Phosphomolybdenum assay. The antioxidant activity of different extract solution (water, ethanol and methanol) was evaluated by the green phosphomolybdenum complex formation with slight modification75. A reagent solution was prepared with 0.6M H2SO4, 28mM Sodium phosphate and 4mM Ammonium molybdate. Further, 1.8 mL reagent solution was mixed with 0.2 mL of dilute extract solution and placed in a boiling water bath for 90 minutes at 95°C. After cooling down, the absorbance of each sample was measured at 695 nm using spectrophotometer (T80+ UV/VIS Spectrophotometer, UK). Blank was run same procedure just replacing the extract with the equivalent solvent. Antioxidant activity was also expressed as equivalents of ascorbic acid.

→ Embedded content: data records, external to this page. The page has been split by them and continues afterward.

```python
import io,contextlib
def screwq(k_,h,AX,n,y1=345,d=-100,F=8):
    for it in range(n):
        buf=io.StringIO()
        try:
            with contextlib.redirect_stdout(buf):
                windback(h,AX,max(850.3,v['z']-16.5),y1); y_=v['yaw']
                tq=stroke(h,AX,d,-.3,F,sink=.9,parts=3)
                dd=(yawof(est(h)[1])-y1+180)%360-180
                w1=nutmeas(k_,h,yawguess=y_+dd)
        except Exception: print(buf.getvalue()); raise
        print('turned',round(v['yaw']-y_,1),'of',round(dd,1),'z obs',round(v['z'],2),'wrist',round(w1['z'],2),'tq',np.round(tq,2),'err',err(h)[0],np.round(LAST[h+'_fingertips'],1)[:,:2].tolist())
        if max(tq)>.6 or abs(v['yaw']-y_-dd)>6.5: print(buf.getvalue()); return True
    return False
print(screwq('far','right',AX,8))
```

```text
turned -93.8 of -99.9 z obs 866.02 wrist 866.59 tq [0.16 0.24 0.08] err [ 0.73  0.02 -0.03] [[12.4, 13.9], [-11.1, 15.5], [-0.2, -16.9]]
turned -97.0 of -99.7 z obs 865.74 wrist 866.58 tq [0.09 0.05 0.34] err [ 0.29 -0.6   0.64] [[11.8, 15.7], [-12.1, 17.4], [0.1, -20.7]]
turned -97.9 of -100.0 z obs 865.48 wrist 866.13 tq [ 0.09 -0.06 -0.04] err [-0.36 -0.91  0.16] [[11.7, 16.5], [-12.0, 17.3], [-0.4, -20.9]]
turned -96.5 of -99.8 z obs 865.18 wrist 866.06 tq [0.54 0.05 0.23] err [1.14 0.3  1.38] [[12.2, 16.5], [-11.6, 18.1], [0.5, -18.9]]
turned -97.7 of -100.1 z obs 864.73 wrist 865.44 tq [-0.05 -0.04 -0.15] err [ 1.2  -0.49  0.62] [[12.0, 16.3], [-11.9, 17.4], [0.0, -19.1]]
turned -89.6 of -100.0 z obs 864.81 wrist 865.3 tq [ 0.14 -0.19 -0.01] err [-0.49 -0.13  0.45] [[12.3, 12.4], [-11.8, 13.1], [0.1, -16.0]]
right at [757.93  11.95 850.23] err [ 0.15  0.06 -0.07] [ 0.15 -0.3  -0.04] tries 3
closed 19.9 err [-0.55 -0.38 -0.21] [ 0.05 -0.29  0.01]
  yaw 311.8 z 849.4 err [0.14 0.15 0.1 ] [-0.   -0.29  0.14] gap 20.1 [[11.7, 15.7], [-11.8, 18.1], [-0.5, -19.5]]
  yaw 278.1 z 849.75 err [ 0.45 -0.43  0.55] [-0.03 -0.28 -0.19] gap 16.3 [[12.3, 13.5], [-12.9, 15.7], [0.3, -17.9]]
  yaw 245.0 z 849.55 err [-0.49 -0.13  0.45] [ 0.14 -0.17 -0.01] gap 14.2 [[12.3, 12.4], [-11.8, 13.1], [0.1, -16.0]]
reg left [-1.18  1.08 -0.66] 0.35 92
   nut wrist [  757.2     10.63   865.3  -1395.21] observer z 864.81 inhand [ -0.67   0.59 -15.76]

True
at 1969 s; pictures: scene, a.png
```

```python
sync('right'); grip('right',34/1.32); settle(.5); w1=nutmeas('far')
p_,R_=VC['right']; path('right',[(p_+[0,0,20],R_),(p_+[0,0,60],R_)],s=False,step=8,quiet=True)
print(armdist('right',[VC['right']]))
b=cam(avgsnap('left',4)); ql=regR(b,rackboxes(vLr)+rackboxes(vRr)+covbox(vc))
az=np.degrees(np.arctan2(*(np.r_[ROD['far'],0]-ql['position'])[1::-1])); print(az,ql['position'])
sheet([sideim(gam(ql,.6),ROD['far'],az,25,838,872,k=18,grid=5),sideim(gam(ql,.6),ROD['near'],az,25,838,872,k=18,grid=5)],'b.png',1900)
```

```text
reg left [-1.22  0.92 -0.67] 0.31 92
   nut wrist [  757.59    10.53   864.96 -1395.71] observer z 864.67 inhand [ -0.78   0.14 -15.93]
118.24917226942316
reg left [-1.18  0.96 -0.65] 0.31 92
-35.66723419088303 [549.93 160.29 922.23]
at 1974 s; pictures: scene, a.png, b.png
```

Hydrogen peroxide scavenging activity. Extracts antioxidant activities were evaluated by the hydrogen peroxide scavenging activity with slight modification76. Briefly, aliquot extracts at various concentrations was added 0.3 mL hydrogen peroxide solution (40mM) and 1.2 mL phosphate buffer (40mM; pH 7.4) and vortexes well. After 10 min the absorbance was measured at 230 nm against a blank solution (phosphate buffer). Different concentrations were tested for each sample to get IC50 value. Ascorbic acid was used as a positive control. The percentage of inhibition of the crude extracts was calculated using the following formula:
Hydrogen peroxide scavenged (%) = [(A0 – A1)/ (A0)] × 100 (5)
Where: A0 is the Absorbance of control and A1 is the Absorbance of sample solution.
Statistical analysis. The obtained experimental data was analyzed through the standard statistical procedure. Data were analyzed using SPSS software (IBM Co., Chicago, IL). Analysis of variance (ANOVA) and Duncan’s multiple range method were used to compare solvents and samples. Values were expressed as means ± standard deviations. Differences were considered significant at p < 0.05. All analyses were performed in triplicate.